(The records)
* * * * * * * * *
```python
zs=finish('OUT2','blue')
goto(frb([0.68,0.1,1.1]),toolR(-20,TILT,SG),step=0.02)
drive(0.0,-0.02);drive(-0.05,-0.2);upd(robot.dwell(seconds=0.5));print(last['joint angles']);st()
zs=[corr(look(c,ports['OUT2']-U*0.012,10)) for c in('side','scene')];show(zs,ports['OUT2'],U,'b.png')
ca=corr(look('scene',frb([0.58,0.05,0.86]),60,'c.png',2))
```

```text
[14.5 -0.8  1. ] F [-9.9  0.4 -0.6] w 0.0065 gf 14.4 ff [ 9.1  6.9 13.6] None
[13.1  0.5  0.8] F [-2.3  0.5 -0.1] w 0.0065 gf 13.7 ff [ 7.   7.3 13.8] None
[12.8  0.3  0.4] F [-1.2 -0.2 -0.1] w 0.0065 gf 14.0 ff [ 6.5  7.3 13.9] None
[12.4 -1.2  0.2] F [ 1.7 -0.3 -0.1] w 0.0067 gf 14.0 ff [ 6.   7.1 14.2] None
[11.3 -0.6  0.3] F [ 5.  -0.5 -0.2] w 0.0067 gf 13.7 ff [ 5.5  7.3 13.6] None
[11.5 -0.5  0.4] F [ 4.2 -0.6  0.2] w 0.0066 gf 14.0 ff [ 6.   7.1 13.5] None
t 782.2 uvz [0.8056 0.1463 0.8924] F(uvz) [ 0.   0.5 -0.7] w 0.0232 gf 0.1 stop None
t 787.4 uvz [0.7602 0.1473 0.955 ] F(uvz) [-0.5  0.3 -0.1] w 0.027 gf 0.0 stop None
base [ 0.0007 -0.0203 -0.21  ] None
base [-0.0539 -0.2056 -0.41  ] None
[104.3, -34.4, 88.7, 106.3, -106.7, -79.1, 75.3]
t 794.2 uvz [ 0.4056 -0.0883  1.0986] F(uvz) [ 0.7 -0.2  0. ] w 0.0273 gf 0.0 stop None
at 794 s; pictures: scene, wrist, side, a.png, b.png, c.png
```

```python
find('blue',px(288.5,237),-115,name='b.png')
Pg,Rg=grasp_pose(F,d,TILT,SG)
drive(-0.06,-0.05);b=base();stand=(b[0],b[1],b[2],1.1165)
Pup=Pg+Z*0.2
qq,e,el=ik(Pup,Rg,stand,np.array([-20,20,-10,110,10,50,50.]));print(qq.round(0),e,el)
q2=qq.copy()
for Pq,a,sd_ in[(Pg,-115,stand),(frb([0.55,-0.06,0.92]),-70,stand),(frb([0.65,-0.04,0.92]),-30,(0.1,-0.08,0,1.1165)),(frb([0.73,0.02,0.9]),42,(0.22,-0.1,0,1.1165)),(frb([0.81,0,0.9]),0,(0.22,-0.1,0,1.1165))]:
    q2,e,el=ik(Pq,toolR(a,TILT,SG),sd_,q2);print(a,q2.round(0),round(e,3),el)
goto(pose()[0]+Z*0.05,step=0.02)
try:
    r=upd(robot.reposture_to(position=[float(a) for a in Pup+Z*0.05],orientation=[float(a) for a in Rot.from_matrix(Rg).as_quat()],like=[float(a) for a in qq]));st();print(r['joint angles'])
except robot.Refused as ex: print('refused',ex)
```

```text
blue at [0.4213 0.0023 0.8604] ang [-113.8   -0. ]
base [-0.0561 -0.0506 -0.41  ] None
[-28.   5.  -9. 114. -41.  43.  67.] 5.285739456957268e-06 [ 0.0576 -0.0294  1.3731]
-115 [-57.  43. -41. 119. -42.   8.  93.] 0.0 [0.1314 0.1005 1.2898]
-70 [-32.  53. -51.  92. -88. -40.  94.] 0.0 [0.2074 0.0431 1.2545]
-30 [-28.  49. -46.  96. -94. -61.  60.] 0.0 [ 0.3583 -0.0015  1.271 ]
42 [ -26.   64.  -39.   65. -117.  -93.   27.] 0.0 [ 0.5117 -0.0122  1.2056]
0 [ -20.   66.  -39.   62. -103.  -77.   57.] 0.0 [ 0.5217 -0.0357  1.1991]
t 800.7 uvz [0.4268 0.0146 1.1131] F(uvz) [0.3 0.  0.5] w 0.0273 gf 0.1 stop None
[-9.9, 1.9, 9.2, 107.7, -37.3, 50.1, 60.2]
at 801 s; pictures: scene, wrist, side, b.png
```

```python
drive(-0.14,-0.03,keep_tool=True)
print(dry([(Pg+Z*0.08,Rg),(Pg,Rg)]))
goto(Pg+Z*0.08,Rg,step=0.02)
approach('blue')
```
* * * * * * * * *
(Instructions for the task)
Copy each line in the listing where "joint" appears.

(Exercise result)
drive(0.0,-0.02);drive(-0.05,-0.2);upd(robot.dwell(seconds=0.5));print(last['joint angles']);st()
    r=upd(robot.reposture_to(position=[float(a) for a in Pup+Z*0.05],orientation=[float(a) for a in Rot.from_matrix(Rg).as_quat()],like=[float(a) for a in qq]));st();print(r['joint angles'])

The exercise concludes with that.